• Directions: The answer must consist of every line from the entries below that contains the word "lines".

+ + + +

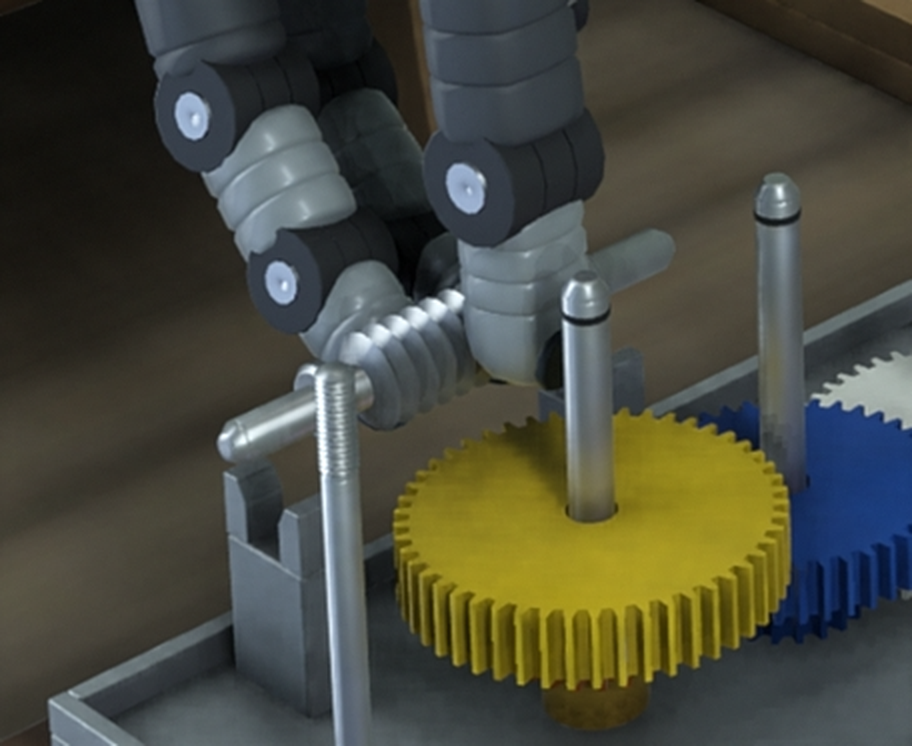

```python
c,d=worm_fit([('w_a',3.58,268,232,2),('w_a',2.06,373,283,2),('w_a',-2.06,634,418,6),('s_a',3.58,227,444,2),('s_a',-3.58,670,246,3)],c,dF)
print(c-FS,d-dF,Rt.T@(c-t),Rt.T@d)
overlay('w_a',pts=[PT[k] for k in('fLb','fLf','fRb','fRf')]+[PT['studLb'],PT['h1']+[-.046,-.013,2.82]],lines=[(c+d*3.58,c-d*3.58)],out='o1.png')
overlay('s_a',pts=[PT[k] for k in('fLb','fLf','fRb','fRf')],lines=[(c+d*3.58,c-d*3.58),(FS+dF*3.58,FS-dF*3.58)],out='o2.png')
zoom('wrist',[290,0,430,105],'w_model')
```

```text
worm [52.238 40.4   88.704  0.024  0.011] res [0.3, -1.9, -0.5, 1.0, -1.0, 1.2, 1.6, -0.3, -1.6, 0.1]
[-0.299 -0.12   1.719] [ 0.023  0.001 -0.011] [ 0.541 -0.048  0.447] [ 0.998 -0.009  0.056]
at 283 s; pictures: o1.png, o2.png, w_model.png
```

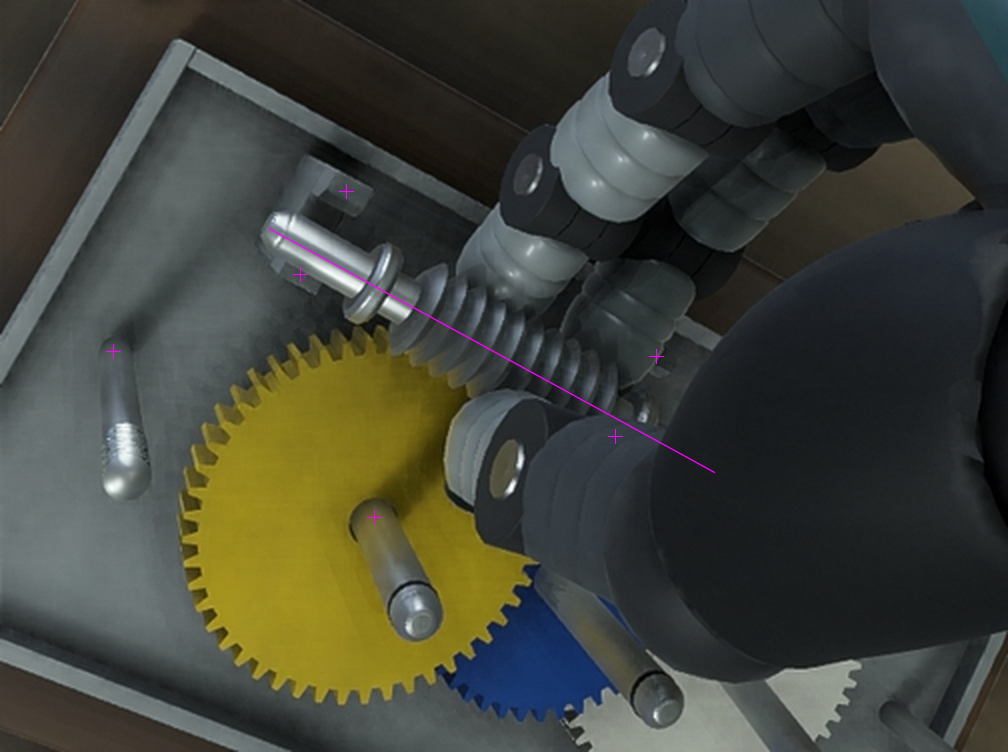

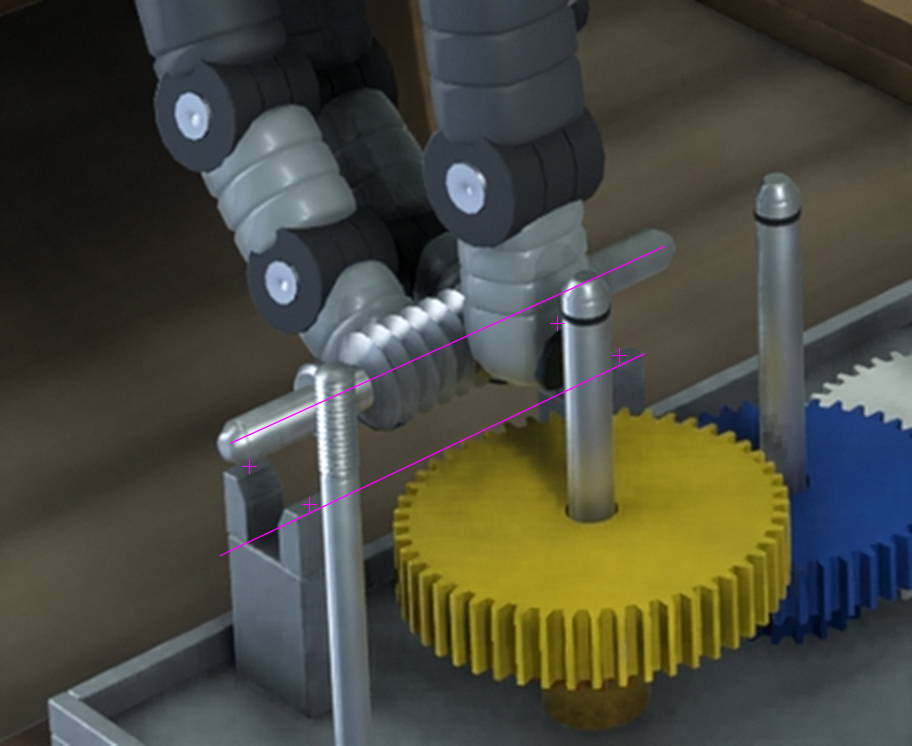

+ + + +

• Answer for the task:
overlay('w_a',pts=[PT[k] for k in('fLb','fLf','fRb','fRf')]+[PT['studLb'],PT['h1']+[-.046,-.013,2.82]],lines=[(c+d*3.58,c-d*3.58)],out='o1.png')
overlay('s_a',pts=[PT[k] for k in('fLb','fLf','fRb','fRf')],lines=[(c+d*3.58,c-d*3.58),(FS+dF*3.58,FS-dF*3.58)],out='o2.png')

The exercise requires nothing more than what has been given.